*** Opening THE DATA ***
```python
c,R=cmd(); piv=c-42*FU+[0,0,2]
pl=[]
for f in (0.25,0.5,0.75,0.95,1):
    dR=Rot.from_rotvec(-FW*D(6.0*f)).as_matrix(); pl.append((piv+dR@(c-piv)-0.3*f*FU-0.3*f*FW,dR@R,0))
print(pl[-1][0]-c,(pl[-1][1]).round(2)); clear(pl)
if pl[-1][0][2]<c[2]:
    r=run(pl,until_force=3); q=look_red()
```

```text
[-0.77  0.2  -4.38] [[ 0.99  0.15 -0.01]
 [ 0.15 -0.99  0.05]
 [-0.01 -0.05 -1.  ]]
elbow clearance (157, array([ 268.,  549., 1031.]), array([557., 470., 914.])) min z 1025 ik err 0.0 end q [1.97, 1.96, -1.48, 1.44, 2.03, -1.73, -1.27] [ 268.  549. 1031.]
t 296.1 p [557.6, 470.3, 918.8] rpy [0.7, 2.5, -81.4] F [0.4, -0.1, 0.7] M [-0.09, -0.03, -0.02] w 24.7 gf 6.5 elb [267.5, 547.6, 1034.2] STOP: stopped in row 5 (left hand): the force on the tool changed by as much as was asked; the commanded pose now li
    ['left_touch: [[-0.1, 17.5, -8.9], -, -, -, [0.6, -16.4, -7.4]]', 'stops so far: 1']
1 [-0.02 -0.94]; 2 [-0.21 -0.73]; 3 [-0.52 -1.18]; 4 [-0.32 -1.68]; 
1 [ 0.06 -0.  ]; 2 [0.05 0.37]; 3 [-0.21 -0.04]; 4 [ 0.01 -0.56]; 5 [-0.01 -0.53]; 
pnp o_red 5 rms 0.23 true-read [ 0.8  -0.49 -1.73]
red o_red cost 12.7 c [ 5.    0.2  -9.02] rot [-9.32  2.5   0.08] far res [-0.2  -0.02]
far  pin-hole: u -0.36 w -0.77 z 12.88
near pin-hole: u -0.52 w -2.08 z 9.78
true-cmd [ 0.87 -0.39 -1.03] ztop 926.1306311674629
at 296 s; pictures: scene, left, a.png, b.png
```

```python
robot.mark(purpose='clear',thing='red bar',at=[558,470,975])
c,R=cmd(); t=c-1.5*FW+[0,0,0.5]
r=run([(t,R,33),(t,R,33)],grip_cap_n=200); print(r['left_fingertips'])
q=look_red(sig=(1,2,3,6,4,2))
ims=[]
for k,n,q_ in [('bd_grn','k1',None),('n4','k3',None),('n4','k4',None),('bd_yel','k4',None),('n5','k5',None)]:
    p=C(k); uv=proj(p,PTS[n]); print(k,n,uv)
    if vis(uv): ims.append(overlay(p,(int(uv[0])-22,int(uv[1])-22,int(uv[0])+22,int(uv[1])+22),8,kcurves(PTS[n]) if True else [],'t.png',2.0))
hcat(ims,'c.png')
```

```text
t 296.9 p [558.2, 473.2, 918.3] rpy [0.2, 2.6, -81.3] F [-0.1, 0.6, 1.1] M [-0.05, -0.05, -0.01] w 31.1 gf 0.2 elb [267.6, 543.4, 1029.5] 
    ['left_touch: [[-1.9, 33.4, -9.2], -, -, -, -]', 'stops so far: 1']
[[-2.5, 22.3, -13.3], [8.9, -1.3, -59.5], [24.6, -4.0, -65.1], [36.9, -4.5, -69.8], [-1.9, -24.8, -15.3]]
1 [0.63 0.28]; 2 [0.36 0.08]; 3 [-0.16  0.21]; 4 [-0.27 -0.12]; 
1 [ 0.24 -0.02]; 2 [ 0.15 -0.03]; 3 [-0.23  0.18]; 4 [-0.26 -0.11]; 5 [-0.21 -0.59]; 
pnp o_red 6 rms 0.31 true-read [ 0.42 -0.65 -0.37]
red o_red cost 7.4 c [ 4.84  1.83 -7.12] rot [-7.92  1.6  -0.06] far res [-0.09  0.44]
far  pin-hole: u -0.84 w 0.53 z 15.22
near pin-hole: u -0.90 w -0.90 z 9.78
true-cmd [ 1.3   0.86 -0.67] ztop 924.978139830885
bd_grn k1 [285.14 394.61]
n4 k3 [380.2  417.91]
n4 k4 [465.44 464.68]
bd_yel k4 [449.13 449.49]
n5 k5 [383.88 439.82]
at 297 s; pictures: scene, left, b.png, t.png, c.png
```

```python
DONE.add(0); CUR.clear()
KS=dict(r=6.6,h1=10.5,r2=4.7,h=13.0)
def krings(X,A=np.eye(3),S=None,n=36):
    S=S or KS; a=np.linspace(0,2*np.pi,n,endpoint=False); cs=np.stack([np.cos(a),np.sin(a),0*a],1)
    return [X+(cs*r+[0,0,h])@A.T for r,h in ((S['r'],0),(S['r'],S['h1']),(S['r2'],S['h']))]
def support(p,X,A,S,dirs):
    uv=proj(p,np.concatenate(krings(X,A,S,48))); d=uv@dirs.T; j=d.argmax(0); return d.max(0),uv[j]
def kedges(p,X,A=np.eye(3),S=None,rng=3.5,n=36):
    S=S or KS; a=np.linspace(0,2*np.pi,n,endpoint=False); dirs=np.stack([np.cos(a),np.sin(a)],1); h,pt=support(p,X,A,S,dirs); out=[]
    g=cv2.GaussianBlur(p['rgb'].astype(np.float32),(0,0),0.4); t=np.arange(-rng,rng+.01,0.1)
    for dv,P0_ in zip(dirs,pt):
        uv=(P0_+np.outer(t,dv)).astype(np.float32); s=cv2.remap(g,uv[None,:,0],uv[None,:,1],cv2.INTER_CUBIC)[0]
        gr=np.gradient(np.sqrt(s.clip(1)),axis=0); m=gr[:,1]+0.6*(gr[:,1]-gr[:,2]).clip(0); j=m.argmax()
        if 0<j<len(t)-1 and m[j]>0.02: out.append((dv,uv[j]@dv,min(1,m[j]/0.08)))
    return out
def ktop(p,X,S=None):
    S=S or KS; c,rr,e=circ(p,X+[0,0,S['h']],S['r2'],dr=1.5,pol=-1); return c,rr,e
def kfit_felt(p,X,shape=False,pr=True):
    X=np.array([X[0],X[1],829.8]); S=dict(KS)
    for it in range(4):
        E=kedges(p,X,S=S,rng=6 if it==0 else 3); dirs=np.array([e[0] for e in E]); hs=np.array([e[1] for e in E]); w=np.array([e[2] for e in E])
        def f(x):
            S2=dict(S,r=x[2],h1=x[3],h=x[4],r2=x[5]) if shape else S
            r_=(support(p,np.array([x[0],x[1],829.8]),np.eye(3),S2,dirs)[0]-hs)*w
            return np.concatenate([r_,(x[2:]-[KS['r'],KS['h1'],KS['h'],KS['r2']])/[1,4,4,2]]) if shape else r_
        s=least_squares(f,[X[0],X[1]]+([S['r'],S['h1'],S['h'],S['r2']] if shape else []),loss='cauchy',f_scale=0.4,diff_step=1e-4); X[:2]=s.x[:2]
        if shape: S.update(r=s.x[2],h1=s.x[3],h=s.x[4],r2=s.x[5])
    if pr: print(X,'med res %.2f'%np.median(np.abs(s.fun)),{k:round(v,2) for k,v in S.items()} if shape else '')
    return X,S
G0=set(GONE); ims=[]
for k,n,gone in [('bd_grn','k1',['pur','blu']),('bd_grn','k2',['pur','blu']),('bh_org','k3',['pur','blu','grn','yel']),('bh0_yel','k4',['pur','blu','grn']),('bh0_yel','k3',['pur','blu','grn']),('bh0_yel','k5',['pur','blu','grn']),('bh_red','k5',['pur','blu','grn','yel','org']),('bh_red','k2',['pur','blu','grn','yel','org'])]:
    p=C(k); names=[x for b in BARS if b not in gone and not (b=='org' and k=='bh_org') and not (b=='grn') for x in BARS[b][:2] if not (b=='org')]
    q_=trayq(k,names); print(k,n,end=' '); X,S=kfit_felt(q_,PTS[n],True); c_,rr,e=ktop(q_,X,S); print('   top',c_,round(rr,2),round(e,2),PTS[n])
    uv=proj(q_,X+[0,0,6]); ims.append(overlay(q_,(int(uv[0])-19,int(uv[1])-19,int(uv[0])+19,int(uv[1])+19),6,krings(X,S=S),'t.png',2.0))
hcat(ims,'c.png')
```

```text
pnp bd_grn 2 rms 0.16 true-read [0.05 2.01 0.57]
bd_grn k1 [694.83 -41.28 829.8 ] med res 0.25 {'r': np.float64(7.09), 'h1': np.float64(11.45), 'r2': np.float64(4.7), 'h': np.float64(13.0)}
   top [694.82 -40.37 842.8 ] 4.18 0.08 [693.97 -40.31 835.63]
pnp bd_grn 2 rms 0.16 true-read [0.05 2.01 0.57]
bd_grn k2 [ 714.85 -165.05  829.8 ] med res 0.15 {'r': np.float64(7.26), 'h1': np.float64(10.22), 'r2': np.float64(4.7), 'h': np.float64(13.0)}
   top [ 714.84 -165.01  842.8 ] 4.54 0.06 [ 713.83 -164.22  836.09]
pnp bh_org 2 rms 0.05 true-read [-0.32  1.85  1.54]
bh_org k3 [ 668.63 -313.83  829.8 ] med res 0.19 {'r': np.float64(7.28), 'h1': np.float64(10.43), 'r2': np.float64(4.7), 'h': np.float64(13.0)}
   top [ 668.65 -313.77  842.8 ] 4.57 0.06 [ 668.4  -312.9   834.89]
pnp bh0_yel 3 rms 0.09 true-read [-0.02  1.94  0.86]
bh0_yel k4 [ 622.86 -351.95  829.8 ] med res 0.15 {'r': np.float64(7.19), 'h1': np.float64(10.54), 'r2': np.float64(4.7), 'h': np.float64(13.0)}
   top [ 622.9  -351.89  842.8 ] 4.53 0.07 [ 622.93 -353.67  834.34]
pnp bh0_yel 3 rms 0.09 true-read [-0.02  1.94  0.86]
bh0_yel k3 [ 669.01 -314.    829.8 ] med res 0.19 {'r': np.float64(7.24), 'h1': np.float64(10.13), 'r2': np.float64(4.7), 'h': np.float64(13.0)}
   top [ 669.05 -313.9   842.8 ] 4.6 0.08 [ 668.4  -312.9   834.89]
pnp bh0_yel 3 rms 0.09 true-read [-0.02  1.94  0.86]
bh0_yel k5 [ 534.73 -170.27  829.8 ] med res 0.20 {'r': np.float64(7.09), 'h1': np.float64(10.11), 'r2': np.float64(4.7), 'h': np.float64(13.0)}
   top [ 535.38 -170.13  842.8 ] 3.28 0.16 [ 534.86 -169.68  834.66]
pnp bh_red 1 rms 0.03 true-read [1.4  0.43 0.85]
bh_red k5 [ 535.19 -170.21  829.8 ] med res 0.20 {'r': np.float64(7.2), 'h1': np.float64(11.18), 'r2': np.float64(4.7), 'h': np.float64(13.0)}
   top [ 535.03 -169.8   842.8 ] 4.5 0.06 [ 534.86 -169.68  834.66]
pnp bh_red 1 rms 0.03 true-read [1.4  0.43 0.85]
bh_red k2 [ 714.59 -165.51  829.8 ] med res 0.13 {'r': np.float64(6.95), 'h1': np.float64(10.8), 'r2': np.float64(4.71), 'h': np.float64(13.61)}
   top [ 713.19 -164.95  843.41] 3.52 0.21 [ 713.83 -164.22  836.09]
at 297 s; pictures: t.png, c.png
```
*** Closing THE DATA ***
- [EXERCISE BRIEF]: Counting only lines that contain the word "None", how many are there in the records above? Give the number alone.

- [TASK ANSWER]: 5